Indeed, Canadian Minister of Foreign Affairs John Baird has expressed his concern about the impartiality of the joint Argentinian-Iranian investigation, saying that “Those affected by this [terrorism] deserve justice, and that is simply not feasible if Iran joins this investigation.”

Moreover, United States Senators Mark Kirk (R-Illinois) and Kirsten Gillibrand (D-New York) signed a joint letter in March addressed to the Argentine president expressing their fear that the joint commission – established in conjunction with the very state whose leadership stand accused of committing the crime in question – will in fact lead to the “whitewashing of this heinous crime” and will ultimately result in the dismissal of outstanding charges.
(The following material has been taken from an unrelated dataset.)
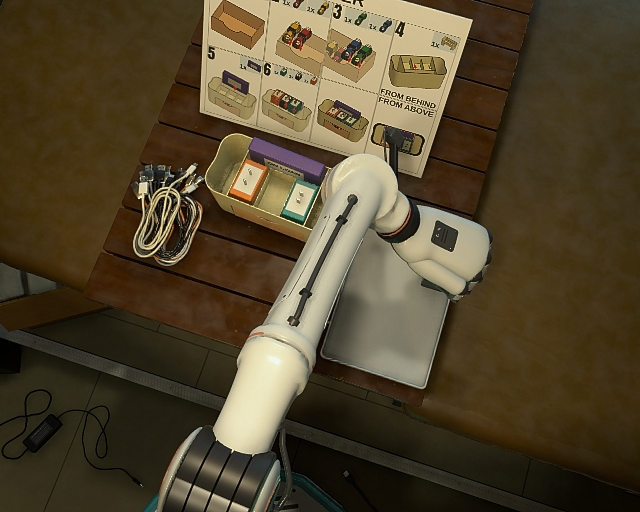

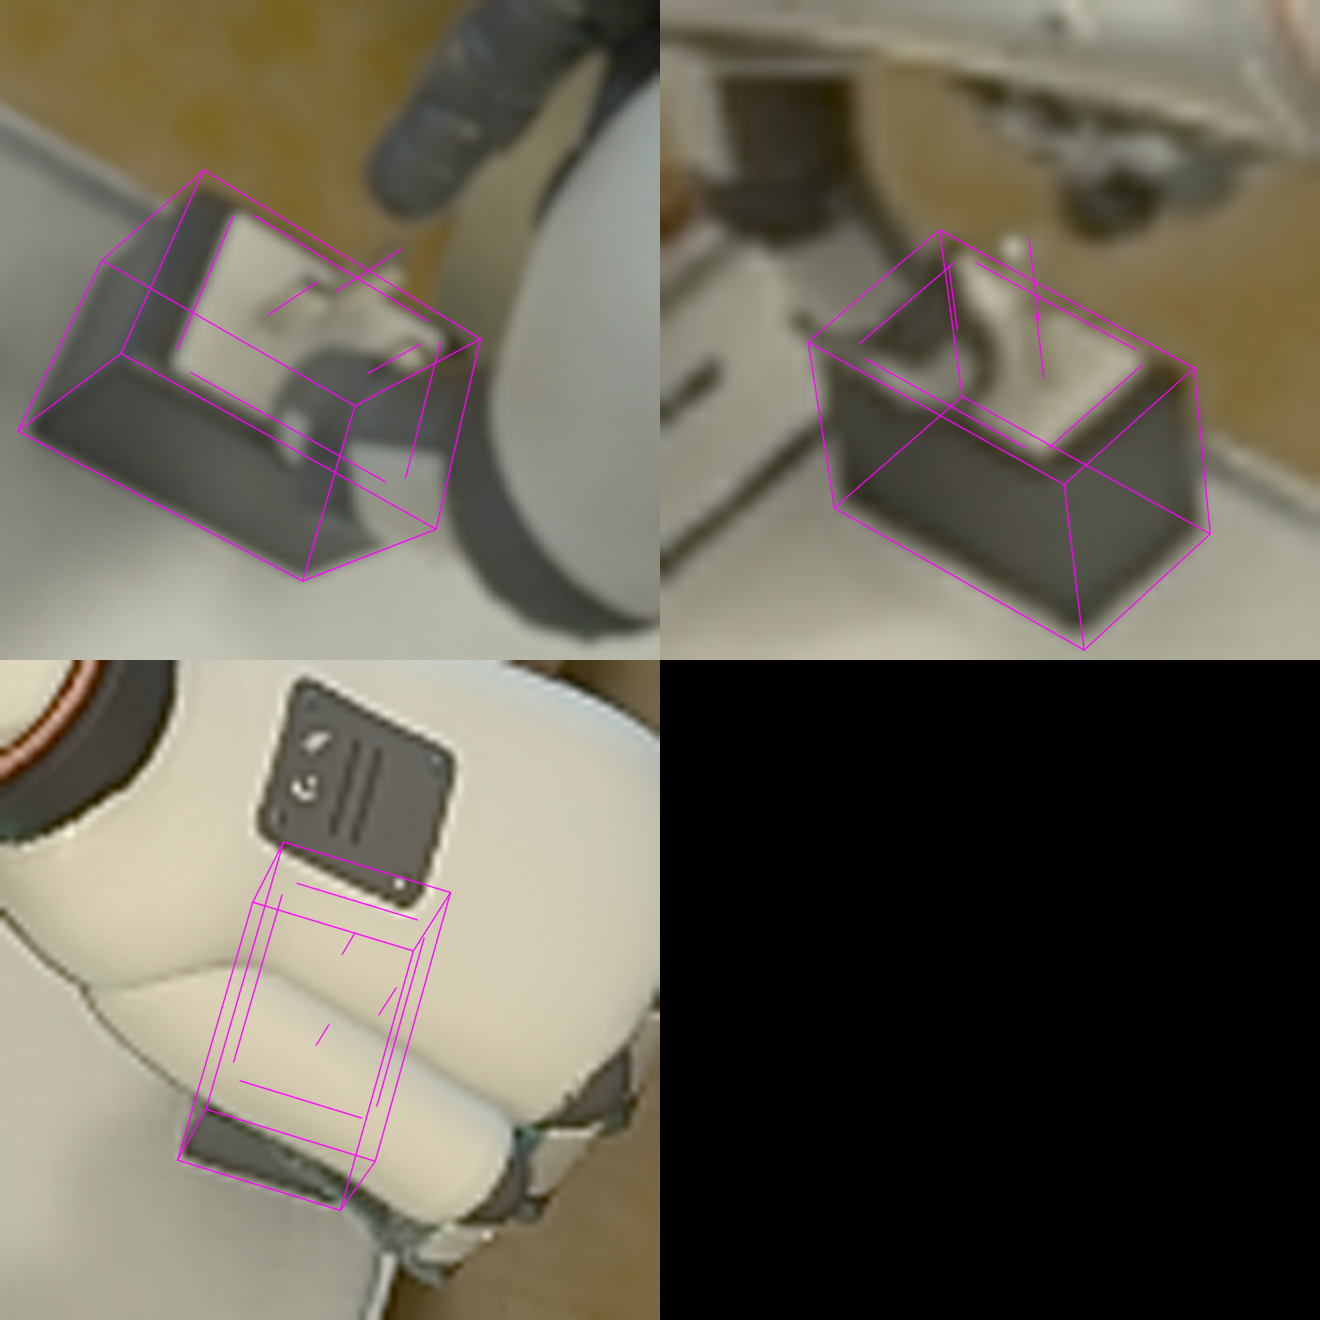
The senators are correct to oppose what they describe in their letter as “the extrication of this case from [Argentine] legal process.” Indeed, the seeking of justice in this regard should not be a matter for diplomatic appeasement.

Rather, Argentina should demand that the Iranian government extradite those suspects who have been formally charged in Argentina, while the international community must demand that Iran put an end to the use of international terrorism – and its intending impunity – as an instrument of foreign policy.

The writer is a Canadian member of Parliament and the former justice minister and attorney-general of Canada. He is the co-chairman (with US Senator Mark Kirk) of the Inter-Parliamentary Group for Human Rights in Iran.